Five Things You Probably Don’t Know About the Coronavirus

There is a lot of misinformation about the coronavirus being spread, some by the media, some by politicians, but mostly by internet conspiracy nuts.

No, the Trump administration did not cut the CDC’s coronavirus budget. No, Corona beer does not contain the virus. And no, your beard isn’t a coronavirus risk.

It would be nice to have the facts about the disease because there isn’t much we can do to avoid catching it if it becomes a pandemic. There’s no vaccine and no chance for one for about 18 months – and that’s stretching it. There are no drugs to treat it – no antibiotics or anti-virals that would help, although researchers are working frantically to see if an existing drug can be effective.

Here are 5 things you may not know about the coronavirus from an internist in New York.

1. The coronavirus can live up to 9 days on most porous surfaces

This is one, tough bug.

Although there are not data for COVID-19, other coronaviruses have been shown to persist as long as 9 days on glass, metal, or plastic in the worst case, with a very large amount of virus inoculated. Packaged goods from China are very unlikely to have infectious particles due to long shipping times and reduced virus infectivity on paper.

COVID-19 can be spread from infected surfaces, so keeping hands washed (or frequently using alcohol-based sanitizer) and being careful not to put your hands to your face will help reduce infection. However, the major risk is person-to-person through droplets from a cough or sneeze.

2. Fabric masks are ineffective to protect yourself

Fabric masks should be worn if you’re at the store or someplace indoors with other people. But as a preventive measure, they don’t work.

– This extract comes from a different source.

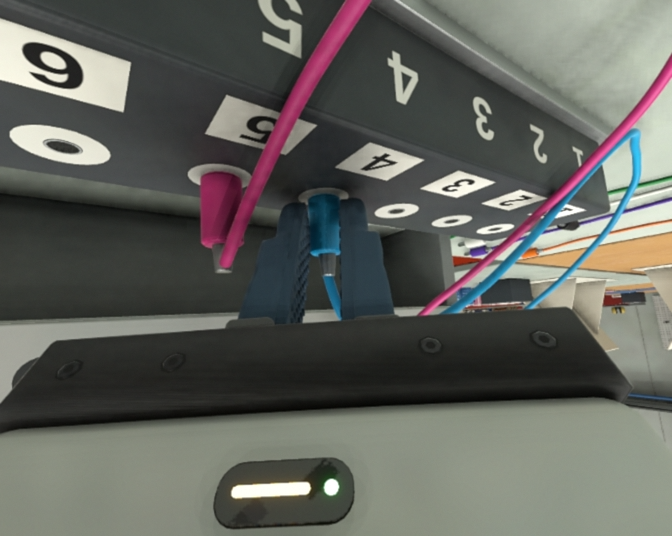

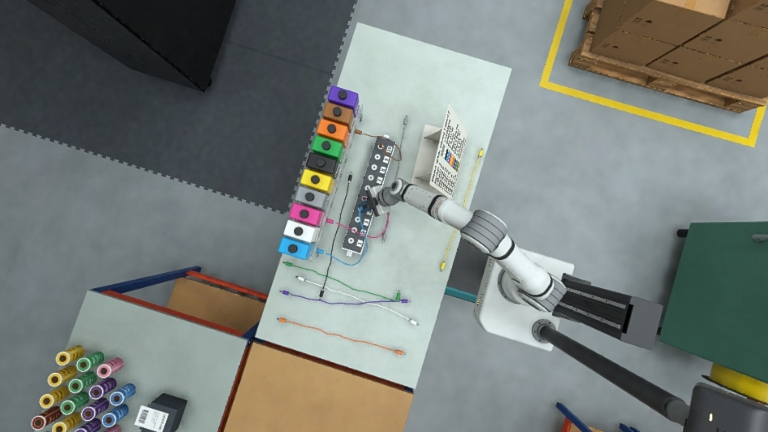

The correct mask for clinical care is an N-95 respirator, which needs to be fitted properly to the face. If the mask doesn’t fit well, it can lead you to think you are protected when you are not, and might actually increase your risk of getting infected. They are also quite unpleasant to wear for any length of time at all, if they fit correctly. Finally, you can contaminate yourself taking it off if you aren’t trained to do that properly.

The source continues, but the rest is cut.